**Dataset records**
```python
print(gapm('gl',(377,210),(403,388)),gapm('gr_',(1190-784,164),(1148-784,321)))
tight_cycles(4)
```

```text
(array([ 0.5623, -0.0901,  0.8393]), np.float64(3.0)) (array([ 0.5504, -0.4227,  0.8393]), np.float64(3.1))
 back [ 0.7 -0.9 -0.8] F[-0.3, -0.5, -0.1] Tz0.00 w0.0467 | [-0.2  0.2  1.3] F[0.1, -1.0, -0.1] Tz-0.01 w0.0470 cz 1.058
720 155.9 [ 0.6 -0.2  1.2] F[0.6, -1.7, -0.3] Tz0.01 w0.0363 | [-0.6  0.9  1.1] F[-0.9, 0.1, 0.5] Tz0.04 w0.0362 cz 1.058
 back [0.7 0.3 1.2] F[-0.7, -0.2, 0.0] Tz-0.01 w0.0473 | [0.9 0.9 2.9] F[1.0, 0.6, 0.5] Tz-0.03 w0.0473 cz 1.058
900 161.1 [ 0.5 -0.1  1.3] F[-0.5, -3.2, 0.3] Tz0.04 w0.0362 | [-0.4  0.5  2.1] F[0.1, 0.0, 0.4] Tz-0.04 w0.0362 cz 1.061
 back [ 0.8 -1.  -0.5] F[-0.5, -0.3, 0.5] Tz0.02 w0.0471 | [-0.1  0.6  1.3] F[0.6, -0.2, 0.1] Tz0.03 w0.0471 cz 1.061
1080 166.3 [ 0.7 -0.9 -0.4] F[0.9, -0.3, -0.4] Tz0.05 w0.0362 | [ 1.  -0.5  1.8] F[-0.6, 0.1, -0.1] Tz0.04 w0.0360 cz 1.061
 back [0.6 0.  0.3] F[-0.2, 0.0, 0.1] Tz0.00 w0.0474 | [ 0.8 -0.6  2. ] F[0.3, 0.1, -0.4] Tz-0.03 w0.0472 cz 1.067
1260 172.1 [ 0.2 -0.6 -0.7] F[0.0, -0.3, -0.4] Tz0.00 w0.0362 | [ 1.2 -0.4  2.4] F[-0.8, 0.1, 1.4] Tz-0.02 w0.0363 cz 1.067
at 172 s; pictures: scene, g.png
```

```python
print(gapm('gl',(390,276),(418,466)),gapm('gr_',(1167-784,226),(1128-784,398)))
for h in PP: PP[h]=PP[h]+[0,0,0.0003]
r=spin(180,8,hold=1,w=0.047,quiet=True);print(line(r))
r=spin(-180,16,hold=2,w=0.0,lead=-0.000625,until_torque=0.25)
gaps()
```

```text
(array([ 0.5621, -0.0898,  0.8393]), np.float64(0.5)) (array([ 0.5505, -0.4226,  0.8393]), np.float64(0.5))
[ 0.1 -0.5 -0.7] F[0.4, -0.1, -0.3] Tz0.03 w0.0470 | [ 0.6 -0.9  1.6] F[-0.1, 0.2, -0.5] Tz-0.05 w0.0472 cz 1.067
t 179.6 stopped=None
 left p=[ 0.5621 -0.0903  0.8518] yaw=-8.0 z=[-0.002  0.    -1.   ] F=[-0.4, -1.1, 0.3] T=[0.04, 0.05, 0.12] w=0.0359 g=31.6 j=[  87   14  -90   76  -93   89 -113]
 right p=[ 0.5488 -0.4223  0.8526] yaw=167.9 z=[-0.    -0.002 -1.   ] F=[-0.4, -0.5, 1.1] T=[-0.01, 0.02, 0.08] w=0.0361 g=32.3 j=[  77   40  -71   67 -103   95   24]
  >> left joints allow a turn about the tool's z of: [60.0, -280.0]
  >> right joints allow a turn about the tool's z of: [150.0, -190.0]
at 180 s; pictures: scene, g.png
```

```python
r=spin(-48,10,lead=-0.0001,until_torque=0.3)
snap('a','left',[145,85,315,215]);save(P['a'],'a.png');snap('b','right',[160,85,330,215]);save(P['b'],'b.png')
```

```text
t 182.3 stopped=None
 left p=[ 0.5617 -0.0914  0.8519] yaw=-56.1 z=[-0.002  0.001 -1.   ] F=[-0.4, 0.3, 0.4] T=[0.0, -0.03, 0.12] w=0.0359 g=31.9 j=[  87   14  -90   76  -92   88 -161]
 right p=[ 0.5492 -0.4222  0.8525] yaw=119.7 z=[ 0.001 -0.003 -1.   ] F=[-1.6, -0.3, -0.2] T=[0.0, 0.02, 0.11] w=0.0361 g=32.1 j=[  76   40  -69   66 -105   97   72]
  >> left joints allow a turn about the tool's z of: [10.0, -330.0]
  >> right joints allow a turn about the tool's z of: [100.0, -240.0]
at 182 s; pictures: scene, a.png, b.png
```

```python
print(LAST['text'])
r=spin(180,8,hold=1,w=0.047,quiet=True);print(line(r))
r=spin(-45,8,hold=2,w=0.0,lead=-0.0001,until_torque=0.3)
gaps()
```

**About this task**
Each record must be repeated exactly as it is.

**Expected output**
```python
print(gapm('gl',(377,210),(403,388)),gapm('gr_',(1190-784,164),(1148-784,321)))
tight_cycles(4)
```

```text
(array([ 0.5623, -0.0901,  0.8393]), np.float64(3.0)) (array([ 0.5504, -0.4227,  0.8393]), np.float64(3.1))
 back [ 0.7 -0.9 -0.8] F[-0.3, -0.5, -0.1] Tz0.00 w0.0467 | [-0.2  0.2  1.3] F[0.1, -1.0, -0.1] Tz-0.01 w0.0470 cz 1.058
720 155.9 [ 0.6 -0.2  1.2] F[0.6, -1.7, -0.3] Tz0.01 w0.0363 | [-0.6  0.9  1.1] F[-0.9, 0.1, 0.5] Tz0.04 w0.0362 cz 1.058
 back [0.7 0.3 1.2] F[-0.7, -0.2, 0.0] Tz-0.01 w0.0473 | [0.9 0.9 2.9] F[1.0, 0.6, 0.5] Tz-0.03 w0.0473 cz 1.058
900 161.1 [ 0.5 -0.1  1.3] F[-0.5, -3.2, 0.3] Tz0.04 w0.0362 | [-0.4  0.5  2.1] F[0.1, 0.0, 0.4] Tz-0.04 w0.0362 cz 1.061
 back [ 0.8 -1.  -0.5] F[-0.5, -0.3, 0.5] Tz0.02 w0.0471 | [-0.1  0.6  1.3] F[0.6, -0.2, 0.1] Tz0.03 w0.0471 cz 1.061
1080 166.3 [ 0.7 -0.9 -0.4] F[0.9, -0.3, -0.4] Tz0.05 w0.0362 | [ 1.  -0.5  1.8] F[-0.6, 0.1, -0.1] Tz0.04 w0.0360 cz 1.061
 back [0.6 0.  0.3] F[-0.2, 0.0, 0.1] Tz0.00 w0.0474 | [ 0.8 -0.6  2. ] F[0.3, 0.1, -0.4] Tz-0.03 w0.0472 cz 1.067
1260 172.1 [ 0.2 -0.6 -0.7] F[0.0, -0.3, -0.4] Tz0.00 w0.0362 | [ 1.2 -0.4  2.4] F[-0.8, 0.1, 1.4] Tz-0.02 w0.0363 cz 1.067
at 172 s; pictures: scene, g.png
```

```python
print(gapm('gl',(390,276),(418,466)),gapm('gr_',(1167-784,226),(1128-784,398)))
for h in PP: PP[h]=PP[h]+[0,0,0.0003]
r=spin(180,8,hold=1,w=0.047,quiet=True);print(line(r))
r=spin(-180,16,hold=2,w=0.0,lead=-0.000625,until_torque=0.25)
gaps()
```

```text
(array([ 0.5621, -0.0898,  0.8393]), np.float64(0.5)) (array([ 0.5505, -0.4226,  0.8393]), np.float64(0.5))
[ 0.1 -0.5 -0.7] F[0.4, -0.1, -0.3] Tz0.03 w0.0470 | [ 0.6 -0.9  1.6] F[-0.1, 0.2, -0.5] Tz-0.05 w0.0472 cz 1.067
t 179.6 stopped=None
 left p=[ 0.5621 -0.0903  0.8518] yaw=-8.0 z=[-0.002  0.    -1.   ] F=[-0.4, -1.1, 0.3] T=[0.04, 0.05, 0.12] w=0.0359 g=31.6 j=[  87   14  -90   76  -93   89 -113]
 right p=[ 0.5488 -0.4223  0.8526] yaw=167.9 z=[-0.    -0.002 -1.   ] F=[-0.4, -0.5, 1.1] T=[-0.01, 0.02, 0.08] w=0.0361 g=32.3 j=[  77   40  -71   67 -103   95   24]
  >> left joints allow a turn about the tool's z of: [60.0, -280.0]
  >> right joints allow a turn about the tool's z of: [150.0, -190.0]
at 180 s; pictures: scene, g.png
```

```python
r=spin(-48,10,lead=-0.0001,until_torque=0.3)
snap('a','left',[145,85,315,215]);save(P['a'],'a.png');snap('b','right',[160,85,330,215]);save(P['b'],'b.png')
```

```text
t 182.3 stopped=None
 left p=[ 0.5617 -0.0914  0.8519] yaw=-56.1 z=[-0.002  0.001 -1.   ] F=[-0.4, 0.3, 0.4] T=[0.0, -0.03, 0.12] w=0.0359 g=31.9 j=[  87   14  -90   76  -92   88 -161]
 right p=[ 0.5492 -0.4222  0.8525] yaw=119.7 z=[ 0.001 -0.003 -1.   ] F=[-1.6, -0.3, -0.2] T=[0.0, 0.02, 0.11] w=0.0361 g=32.1 j=[  76   40  -69   66 -105   97   72]
  >> left joints allow a turn about the tool's z of: [10.0, -330.0]
  >> right joints allow a turn about the tool's z of: [100.0, -240.0]
at 182 s; pictures: scene, a.png, b.png
```

```python
print(LAST['text'])
r=spin(180,8,hold=1,w=0.047,quiet=True);print(line(r))
r=spin(-45,8,hold=2,w=0.0,lead=-0.0001,until_torque=0.3)
gaps()
```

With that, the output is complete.